Despite the fact that corporate executives are under a fiduciary duty to act in the best interests of the company, these same executives are permitted to command very lucrative positions that in no way aid their company and it's shareholders, but rather are guided by principles of self-dealing. It seems that while employees are expected to make significant sacrifices for the company, these same corporate executives are allowed to engage in wholly self-serving behavior.

It is so indicative of today's corporate environment, which has demonstrated an inclination toward rewarding many of America's CEOs and their counterparts for poor performance. Despite these ominous economic times where we have been witness to mass layoffs of competent, loyal employees, there is a decided trend toward rewarding many in the corporate hierarchy regardless of their proven poor performance. It is apparent that employees, shareholders and the economy are made to suffer for the mistakes and mismanagement of others.

The current corporate mentality focuses on promoting the interests of those individuals at the top of the pyramid who think in terms of only boosting the company's short-term stock market performance at the expense of the health of the corporation. This mentality has operated to 'downsize' the corporate structure in an effort to increase stock prices, despite the fact that employees who were fortunate enough to retain their positions have done so at great personal cost. Employee rewards have been increased workloads, a reduction in compensation, diminishing health care benefits and uncertain retirement plans. Consumer and/or shareholder rewards have been inferior services and quality as well as a significant decline in their investments.

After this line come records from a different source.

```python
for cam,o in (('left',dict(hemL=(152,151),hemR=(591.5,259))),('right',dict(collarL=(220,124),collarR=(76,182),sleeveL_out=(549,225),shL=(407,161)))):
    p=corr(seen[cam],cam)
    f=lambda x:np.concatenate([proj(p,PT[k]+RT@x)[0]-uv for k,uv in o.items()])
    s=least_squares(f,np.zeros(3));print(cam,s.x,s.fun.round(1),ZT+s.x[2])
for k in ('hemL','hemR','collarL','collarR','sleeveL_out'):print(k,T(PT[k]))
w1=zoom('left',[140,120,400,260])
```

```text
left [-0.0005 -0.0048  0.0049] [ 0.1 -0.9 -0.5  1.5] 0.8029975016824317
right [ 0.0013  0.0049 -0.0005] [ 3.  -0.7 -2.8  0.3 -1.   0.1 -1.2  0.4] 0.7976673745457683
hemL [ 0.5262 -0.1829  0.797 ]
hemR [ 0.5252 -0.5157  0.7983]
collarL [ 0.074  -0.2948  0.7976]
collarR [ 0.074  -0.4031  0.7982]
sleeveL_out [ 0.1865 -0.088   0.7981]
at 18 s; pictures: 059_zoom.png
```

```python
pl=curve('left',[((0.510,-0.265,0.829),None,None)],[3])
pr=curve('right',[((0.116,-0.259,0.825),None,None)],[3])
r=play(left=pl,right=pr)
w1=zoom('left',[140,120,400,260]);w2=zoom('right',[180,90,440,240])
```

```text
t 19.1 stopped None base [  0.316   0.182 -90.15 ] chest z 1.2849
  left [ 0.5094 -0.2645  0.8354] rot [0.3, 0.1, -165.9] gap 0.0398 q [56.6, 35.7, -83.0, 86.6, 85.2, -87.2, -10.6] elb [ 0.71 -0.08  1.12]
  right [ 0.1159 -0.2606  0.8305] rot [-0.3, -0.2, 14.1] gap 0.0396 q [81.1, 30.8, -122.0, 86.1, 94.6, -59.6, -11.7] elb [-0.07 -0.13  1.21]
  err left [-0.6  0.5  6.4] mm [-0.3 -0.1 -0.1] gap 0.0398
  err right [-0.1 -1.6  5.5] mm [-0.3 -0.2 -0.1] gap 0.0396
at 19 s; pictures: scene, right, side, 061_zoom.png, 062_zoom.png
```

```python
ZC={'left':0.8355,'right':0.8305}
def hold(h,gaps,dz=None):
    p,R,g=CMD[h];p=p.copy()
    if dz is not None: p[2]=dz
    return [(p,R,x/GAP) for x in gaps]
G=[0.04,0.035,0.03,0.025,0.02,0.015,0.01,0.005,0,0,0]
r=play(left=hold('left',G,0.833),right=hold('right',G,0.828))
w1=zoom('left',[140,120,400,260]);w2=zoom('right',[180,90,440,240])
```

The daily news is filled with examples of corporate abuse in the form of obscene salaries, lucrative stock options, outrageous bonuses, forgiven loans, excessive health care, extravagant expense accounts, pensions comparable to salaries, lavish homes, limousines and corporate jets. These corporate executives have taken so much that any past, present or future concessions made by the employees will have little or no impact.

Boardrooms still resonate with the 'good old boy' network that excludes all but a few from their highly private club. More than that, most board members serve on the boards of numerous companies, which ensures that the same corporate mentality will be perpetuated. These are the boards that reward their executives for running up stock prices in the short term at the expense of the long-run interest of the company and it's shareholders.

In addition, the continual awarding of these shameful perks equates to more money being siphoned from the corporations as well as the economy, which in turn impedes economic growth, corporate research and development and employee welfare. This type of mentality also promotes the 'competitive-environment theory', which in turn provides the justification for additional cost cuts and layoffs as well as fueling corporate executive's greed.

The upper echelons of the corporate structure have taken extremely good care of themselves while conveniently ignoring the employees who have labored to provide the assets that fund the corporate leaders 'golden parachutes'. It is time to recognize that these employees - whose loyalty, dedication and diligent efforts have allowed the monetary gains of a few - also need to be properly protected and rewarded.

Similar to the sanctions imposed against drug dealers, corporate executives who have gutted the company coffers for personal gain should be forced to relinquish improperly obtained funds and property. This would certainly prove deterrence to any corporate executive who contemplates squandering employee benefits in pursuit of a luxurious life style.

Justice would truly be served and investor confidence restored in not allowing any executive to hide behind the corporate shield, but rather bear the economic responsibility for their wrongful acts.

In sum, it is the executive who should feel the pain that accompanies corporate economic devastation, not the innocent employee.